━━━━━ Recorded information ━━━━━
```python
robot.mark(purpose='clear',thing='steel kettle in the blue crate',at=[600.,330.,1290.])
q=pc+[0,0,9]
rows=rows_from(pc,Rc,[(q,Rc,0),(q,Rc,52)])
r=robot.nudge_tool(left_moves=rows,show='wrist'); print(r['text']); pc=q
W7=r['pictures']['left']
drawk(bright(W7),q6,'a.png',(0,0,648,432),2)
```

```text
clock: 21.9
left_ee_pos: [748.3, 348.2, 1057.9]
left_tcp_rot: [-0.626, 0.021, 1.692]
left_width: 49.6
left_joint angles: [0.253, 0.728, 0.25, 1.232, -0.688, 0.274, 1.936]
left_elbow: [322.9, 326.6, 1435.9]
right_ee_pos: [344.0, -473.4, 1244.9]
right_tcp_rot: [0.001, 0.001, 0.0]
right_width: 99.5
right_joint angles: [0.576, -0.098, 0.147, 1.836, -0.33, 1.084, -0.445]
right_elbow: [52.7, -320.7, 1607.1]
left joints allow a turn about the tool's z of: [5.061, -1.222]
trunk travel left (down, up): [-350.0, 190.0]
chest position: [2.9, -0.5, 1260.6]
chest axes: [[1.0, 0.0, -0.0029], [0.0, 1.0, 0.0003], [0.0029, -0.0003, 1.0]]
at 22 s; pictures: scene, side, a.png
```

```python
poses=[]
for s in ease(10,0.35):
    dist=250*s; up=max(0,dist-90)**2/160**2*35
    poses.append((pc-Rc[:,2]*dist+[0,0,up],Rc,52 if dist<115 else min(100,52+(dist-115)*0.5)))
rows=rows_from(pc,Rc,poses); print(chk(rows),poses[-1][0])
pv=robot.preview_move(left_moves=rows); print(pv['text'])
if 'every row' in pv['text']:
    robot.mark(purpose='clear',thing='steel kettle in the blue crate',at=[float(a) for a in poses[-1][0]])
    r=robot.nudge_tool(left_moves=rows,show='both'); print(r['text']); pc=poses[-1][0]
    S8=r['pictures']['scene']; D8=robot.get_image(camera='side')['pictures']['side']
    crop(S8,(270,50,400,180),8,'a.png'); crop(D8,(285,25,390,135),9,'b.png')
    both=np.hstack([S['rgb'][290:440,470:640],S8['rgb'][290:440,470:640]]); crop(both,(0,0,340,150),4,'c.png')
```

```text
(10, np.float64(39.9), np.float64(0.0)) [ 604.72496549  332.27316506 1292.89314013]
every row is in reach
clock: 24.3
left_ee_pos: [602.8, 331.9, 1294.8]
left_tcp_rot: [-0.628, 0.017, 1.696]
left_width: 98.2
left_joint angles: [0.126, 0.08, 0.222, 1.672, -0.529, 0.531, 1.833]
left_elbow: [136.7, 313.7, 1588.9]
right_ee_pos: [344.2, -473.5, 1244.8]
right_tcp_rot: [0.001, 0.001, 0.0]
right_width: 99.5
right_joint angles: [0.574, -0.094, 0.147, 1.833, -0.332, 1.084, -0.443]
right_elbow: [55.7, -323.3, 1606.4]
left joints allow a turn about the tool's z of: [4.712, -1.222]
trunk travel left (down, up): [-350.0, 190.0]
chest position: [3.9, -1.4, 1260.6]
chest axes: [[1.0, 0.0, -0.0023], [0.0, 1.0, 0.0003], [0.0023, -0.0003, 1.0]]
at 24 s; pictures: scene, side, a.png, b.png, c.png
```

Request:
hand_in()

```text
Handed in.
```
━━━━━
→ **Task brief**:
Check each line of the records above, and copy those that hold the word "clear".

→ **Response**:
robot.mark(purpose='clear',thing='steel kettle in the blue crate',at=[600.,330.,1290.])
    robot.mark(purpose='clear',thing='steel kettle in the blue crate',at=[float(a) for a in poses[-1][0]])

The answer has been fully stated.